Ambe Chenwi M, Nguyen Phuong, Centeno Barbara A, Choi Junsung, Strosberg Jonathan, Kvols Larry, Hodul Pamela, Hoffe Sarah, Malafa Mokenge P
1 Department of Gastrointestinal Oncology, H. Lee Moffitt Cancer Center & Research Institute, Tampa, FL, USA.
2 Department of Anatomic Pathology, H. Lee Moffitt Cancer Center & Research Institute, Tampa, FL, USA.
Cancer Control. 2017 Oct-Dec;24(5):1073274817729076. doi: 10.1177/1073274817729076.
Pancreatic neuroendocrine tumors (PanNETs) constitute approximately 3% of pancreatic neoplasms. Like patients with pancreatic ductal adenocarcinoma (PDAC), some of these patients present with "borderline resectable disease." For these patients, an optimal treatment approach is lacking. We report our institution's experience with borderline resectable PanNETs using multimodality treatment.
We identified patients with borderline resectable PanNETs who had received neoadjuvant therapy at our institution between 2000 and 2013. The definition of borderline resectability was based on National Comprehensive Cancer Network criteria for PDAC. Neoadjuvant regimen, radiographic response, pathologic response, surgical margins, nodal retrieval, number of positive nodes, and recurrence were documented. Statistics were descriptive.

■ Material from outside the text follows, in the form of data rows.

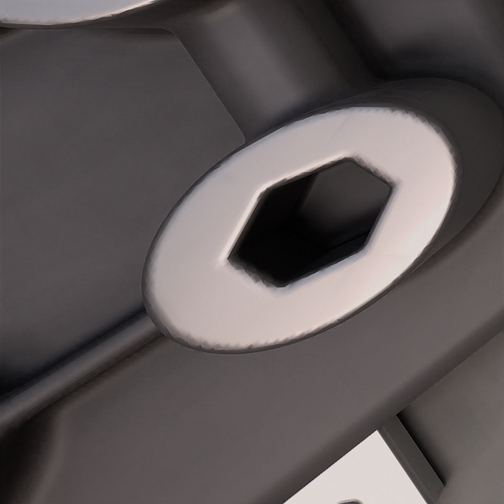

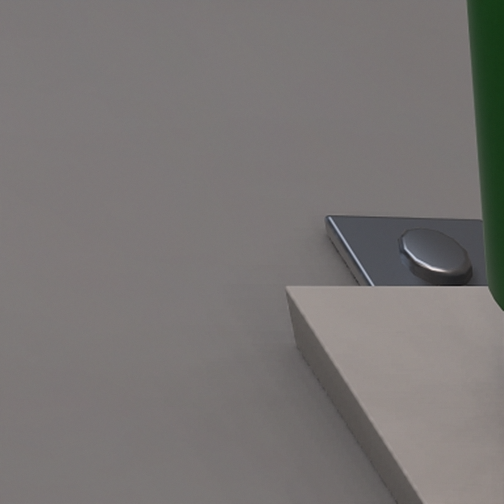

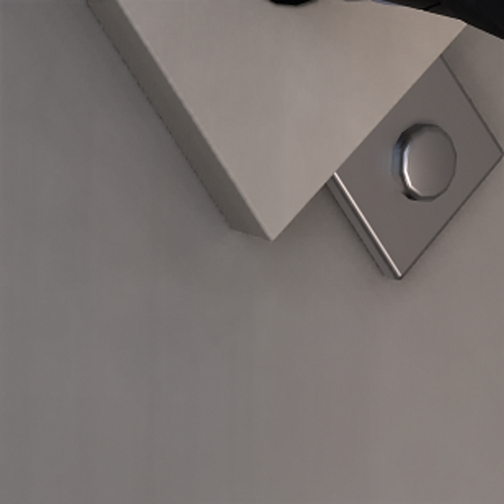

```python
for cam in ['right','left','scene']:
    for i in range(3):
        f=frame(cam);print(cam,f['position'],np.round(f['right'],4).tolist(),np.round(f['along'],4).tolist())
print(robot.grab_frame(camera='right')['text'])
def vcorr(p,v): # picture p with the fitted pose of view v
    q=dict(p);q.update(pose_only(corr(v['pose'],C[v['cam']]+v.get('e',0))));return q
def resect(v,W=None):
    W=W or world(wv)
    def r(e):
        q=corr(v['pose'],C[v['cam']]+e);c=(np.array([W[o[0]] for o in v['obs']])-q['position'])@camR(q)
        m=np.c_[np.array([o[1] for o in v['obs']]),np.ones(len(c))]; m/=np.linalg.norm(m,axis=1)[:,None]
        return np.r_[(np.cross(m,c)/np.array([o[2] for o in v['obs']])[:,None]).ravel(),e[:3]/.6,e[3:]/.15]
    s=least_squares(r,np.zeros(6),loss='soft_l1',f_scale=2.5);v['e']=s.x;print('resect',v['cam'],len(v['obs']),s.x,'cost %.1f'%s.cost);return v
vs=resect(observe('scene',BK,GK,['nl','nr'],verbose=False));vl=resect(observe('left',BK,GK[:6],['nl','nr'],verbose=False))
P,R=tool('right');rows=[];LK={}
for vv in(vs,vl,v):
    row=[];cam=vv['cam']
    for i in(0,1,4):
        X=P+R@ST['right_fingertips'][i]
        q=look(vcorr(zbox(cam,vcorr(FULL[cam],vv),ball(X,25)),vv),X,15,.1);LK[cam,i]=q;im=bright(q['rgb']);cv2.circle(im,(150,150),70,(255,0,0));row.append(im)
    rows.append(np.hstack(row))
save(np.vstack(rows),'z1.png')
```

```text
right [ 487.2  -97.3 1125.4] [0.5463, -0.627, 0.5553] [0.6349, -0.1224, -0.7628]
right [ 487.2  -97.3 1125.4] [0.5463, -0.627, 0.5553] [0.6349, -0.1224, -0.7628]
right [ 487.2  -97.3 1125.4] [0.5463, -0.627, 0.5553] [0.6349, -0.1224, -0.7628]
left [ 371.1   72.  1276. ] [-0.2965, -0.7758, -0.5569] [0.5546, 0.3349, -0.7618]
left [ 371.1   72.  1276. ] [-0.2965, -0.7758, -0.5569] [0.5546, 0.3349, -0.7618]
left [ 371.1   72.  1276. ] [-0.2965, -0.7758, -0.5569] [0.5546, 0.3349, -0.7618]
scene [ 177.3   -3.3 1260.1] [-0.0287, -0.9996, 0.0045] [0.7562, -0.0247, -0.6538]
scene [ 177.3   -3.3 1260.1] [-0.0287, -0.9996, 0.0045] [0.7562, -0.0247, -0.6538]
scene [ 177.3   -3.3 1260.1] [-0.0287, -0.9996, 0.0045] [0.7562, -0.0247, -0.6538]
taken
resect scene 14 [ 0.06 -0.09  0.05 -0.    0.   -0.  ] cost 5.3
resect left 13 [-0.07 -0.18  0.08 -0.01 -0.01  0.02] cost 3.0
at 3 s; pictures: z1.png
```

Of 112 patients who underwent surgical resection for PanNETs during the study period, 23 received neoadjuvant therapy, 6 of whom met all inclusion criteria and had borderline resectable disease. These 6 patients received at least 1 cycle of temozolomide and capecitabine, with 3 also receiving radiation. All had radiographic evidence of treatment response. Four (67%) had negative-margin resections. Four patients had histologic evidence of a moderate response. Follow-up (3.0-4.3 years) indicated that all patients were alive, with 5/6 free of disease (1 patient with metastatic disease still on treatment without progression).
A multimodality treatment strategy (neoadjuvant temozolomide and capecitabine ± radiation) can be successfully applied to patients with PanNETs who meet NCCN borderline resectable criteria for PDAC. To our knowledge, this is the first report of the use of a multimodality protocol in the treatment of patients with borderline resectable PanNETs.
胰腺神经内分泌肿瘤(PanNETs)约占胰腺肿瘤的3%。与胰腺导管腺癌(PDAC)患者一样,其中一些患者表现为“可切除边缘性疾病”。对于这些患者,缺乏最佳的治疗方法。我们报告了我们机构使用多模式治疗可切除边缘性PanNETs的经验。
我们确定了2000年至2013年间在我们机构接受新辅助治疗的可切除边缘性PanNETs患者。可切除边缘性的定义基于美国国立综合癌症网络(NCCN)的PDAC标准。记录新辅助治疗方案、影像学反应、病理反应、手术切缘、淋巴结清扫情况、阳性淋巴结数量和复发情况。统计数据为描述性的。
在研究期间接受PanNETs手术切除的112例患者中,23例接受了新辅助治疗,其中6例符合所有纳入标准且患有可切除边缘性疾病。这6例患者接受了至少1个周期的替莫唑胺和卡培他滨治疗,3例还接受了放疗。所有患者均有治疗反应的影像学证据。4例(67%)患者切缘阴性。4例患者有中度反应的组织学证据。随访(3.0 - 4.3年)表明所有患者均存活,6例中有5例无疾病(1例转移性疾病患者仍在接受治疗且无进展)。
多模式治疗策略(新辅助替莫唑胺和卡培他滨±放疗)可成功应用于符合NCCN PDAC可切除边缘性标准的PanNETs患者。据我们所知,这是首次报道使用多模式方案治疗可切除边缘性PanNETs患者。